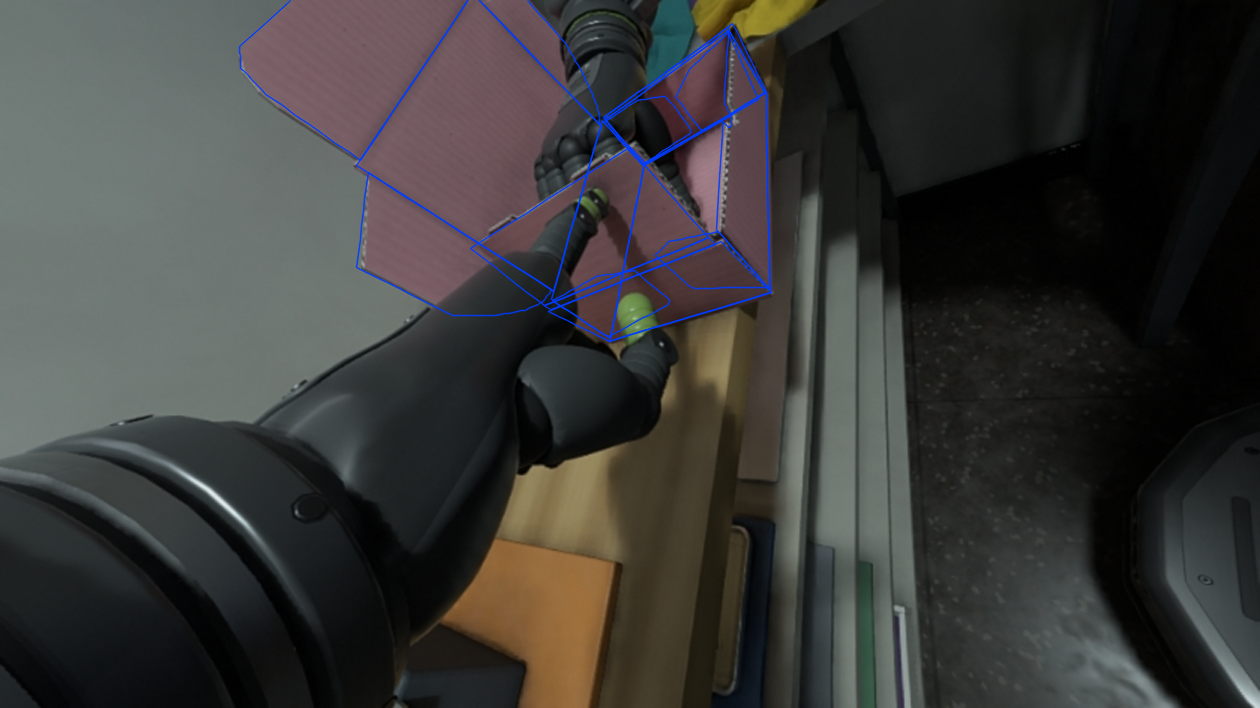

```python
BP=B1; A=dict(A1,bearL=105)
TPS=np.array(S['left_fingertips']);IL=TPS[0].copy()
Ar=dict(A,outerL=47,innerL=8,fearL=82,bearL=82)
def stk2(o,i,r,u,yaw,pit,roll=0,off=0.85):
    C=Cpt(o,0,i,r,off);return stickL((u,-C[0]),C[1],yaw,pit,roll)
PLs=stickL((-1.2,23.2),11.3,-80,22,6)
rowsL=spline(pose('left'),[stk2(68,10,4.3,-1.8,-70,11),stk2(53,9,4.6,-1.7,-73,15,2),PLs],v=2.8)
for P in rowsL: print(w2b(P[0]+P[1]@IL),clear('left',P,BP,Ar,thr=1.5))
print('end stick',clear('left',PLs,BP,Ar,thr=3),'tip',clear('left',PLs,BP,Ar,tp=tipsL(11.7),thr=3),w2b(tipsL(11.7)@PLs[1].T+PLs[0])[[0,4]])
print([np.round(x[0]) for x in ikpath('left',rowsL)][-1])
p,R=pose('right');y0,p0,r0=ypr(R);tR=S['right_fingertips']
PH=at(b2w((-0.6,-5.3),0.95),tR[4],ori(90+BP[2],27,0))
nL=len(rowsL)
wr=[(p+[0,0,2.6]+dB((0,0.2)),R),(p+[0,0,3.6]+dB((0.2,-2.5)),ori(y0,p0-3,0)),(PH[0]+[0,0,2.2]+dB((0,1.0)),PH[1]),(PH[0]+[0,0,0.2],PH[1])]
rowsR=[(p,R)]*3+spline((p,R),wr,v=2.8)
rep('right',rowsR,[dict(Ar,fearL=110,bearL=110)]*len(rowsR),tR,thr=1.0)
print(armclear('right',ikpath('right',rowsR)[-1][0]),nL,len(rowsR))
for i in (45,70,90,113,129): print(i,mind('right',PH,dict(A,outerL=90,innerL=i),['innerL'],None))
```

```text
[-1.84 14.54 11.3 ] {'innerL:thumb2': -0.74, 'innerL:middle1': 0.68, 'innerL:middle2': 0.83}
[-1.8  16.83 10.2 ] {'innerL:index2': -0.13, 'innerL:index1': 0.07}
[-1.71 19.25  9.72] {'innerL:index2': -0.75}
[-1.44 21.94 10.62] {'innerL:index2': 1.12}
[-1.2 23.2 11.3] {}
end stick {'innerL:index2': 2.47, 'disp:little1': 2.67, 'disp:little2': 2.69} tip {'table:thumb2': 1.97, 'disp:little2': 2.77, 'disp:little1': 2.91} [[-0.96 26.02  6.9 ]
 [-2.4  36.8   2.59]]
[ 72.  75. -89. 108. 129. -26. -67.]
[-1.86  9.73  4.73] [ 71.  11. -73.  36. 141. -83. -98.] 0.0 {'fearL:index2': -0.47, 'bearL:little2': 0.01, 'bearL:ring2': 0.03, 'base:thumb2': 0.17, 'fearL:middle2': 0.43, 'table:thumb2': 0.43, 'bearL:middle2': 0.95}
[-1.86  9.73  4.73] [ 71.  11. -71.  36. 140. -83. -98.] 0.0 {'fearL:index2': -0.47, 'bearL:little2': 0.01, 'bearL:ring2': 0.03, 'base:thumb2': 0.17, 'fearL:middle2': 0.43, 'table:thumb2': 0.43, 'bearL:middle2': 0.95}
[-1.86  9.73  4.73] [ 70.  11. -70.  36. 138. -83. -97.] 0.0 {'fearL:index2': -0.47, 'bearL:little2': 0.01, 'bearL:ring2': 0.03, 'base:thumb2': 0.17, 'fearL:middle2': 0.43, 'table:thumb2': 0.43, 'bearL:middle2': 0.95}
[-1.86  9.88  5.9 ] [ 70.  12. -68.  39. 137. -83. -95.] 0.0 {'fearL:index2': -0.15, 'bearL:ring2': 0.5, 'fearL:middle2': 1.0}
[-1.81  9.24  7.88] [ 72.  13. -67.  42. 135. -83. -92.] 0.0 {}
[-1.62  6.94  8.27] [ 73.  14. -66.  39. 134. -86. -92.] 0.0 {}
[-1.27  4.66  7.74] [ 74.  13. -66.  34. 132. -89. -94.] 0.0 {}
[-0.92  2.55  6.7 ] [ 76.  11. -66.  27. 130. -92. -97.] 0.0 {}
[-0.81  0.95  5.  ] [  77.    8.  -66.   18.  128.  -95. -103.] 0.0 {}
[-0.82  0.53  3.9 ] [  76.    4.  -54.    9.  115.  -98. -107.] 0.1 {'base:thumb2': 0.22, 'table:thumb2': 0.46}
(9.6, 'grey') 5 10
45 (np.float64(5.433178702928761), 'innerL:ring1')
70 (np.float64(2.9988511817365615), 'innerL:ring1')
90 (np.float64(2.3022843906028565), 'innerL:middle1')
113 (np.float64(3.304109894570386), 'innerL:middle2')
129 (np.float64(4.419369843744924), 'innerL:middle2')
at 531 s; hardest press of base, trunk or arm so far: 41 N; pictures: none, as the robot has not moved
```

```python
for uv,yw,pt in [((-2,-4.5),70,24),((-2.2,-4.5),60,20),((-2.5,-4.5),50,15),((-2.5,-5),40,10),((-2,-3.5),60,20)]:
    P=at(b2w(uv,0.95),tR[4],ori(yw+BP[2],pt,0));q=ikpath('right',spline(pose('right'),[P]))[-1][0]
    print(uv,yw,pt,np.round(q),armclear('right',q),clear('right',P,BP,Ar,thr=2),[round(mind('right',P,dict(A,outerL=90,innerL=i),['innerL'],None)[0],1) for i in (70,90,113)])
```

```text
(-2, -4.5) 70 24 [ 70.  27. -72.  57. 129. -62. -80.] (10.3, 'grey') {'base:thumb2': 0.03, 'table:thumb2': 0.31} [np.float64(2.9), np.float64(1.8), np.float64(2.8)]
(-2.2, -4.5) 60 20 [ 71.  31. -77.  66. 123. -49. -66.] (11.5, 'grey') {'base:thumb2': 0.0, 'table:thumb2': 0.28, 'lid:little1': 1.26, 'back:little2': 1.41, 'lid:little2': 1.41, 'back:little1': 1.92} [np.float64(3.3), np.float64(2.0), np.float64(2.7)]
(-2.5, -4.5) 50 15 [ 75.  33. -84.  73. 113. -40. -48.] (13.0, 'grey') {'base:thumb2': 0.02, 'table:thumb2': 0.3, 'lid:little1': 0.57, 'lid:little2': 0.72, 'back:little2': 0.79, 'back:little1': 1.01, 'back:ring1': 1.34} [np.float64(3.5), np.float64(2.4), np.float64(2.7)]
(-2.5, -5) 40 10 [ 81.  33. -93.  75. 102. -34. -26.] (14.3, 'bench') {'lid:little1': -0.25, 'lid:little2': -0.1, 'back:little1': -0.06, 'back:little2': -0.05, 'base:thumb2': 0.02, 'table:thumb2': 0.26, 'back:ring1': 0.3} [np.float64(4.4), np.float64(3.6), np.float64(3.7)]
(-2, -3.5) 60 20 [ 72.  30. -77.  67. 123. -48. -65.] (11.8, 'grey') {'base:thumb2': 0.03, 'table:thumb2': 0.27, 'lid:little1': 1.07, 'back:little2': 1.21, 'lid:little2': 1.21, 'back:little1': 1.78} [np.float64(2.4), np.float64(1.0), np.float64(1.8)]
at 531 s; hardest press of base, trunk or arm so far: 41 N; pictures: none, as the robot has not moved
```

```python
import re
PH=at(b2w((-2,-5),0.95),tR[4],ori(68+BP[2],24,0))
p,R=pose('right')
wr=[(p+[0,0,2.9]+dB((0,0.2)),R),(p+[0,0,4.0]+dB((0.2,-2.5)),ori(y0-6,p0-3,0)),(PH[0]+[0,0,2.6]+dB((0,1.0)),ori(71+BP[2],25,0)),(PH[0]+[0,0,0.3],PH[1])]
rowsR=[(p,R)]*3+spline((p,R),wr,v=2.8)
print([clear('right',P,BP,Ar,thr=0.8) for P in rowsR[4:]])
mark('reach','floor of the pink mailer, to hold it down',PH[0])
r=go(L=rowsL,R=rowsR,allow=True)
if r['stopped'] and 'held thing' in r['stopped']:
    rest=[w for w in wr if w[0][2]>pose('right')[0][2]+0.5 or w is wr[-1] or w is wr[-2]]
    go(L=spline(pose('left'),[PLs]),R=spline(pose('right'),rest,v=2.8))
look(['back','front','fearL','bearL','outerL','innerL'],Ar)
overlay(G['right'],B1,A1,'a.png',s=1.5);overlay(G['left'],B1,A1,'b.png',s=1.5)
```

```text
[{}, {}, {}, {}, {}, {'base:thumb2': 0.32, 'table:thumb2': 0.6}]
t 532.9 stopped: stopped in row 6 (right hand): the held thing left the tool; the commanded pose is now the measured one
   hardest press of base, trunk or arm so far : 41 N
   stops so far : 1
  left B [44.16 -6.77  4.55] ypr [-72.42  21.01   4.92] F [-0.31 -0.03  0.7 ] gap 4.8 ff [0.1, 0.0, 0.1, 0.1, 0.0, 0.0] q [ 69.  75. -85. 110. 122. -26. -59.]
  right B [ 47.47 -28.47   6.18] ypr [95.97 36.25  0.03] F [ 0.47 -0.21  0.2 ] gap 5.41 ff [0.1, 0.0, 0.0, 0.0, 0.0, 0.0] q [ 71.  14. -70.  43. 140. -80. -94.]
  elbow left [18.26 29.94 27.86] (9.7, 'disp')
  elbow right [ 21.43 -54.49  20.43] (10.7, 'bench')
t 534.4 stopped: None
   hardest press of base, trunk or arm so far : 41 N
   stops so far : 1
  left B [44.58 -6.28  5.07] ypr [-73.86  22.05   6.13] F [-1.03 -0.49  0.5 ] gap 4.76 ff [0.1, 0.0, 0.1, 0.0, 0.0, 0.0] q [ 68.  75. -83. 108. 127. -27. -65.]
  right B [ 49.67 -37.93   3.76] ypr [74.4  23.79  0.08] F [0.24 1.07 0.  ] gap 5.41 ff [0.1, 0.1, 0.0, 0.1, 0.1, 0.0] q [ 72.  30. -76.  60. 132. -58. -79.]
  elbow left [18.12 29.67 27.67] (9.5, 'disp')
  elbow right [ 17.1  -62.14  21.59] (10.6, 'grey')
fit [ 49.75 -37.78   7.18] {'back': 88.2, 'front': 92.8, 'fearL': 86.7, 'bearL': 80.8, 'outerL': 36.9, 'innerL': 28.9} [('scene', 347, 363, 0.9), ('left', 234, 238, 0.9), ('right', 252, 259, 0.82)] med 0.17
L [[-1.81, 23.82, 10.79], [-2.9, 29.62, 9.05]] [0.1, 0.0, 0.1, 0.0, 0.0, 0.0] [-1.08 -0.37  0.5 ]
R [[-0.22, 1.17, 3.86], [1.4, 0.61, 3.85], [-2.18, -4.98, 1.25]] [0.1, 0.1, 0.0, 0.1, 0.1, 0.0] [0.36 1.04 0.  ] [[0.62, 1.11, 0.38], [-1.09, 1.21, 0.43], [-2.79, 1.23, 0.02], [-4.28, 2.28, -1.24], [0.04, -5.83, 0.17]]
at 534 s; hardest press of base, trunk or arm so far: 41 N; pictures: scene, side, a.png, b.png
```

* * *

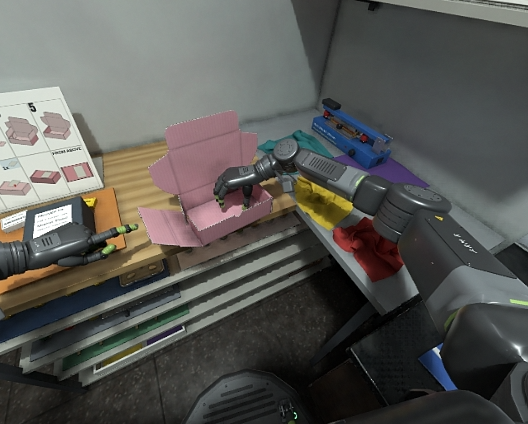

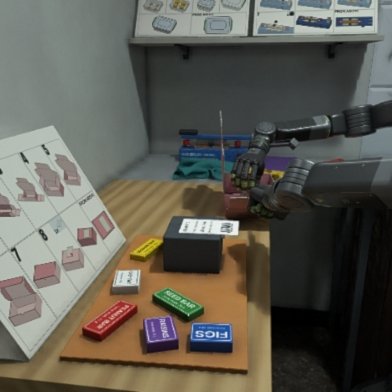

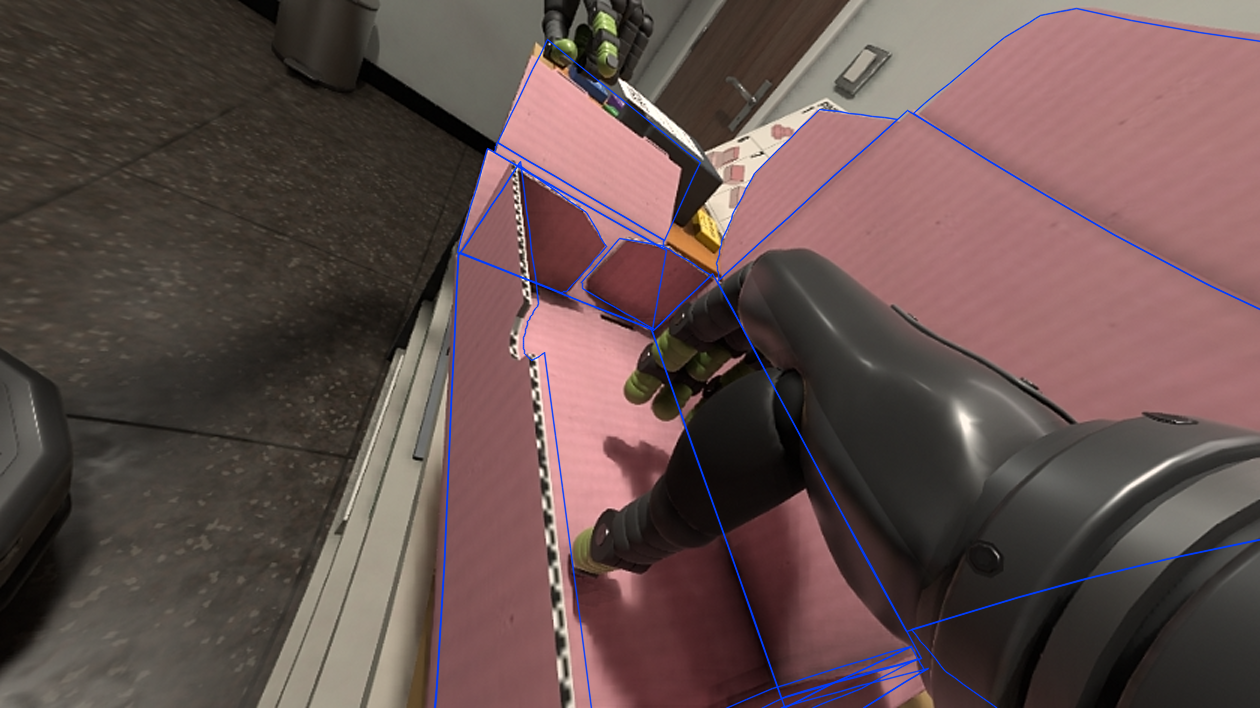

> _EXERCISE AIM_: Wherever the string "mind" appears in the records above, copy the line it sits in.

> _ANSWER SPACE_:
for i in (45,70,90,113,129): print(i,mind('right',PH,dict(A,outerL=90,innerL=i),['innerL'],None))
    print(uv,yw,pt,np.round(q),armclear('right',q),clear('right',P,BP,Ar,thr=2),[round(mind('right',P,dict(A,outerL=90,innerL=i),['innerL'],None)[0],1) for i in (70,90,113)])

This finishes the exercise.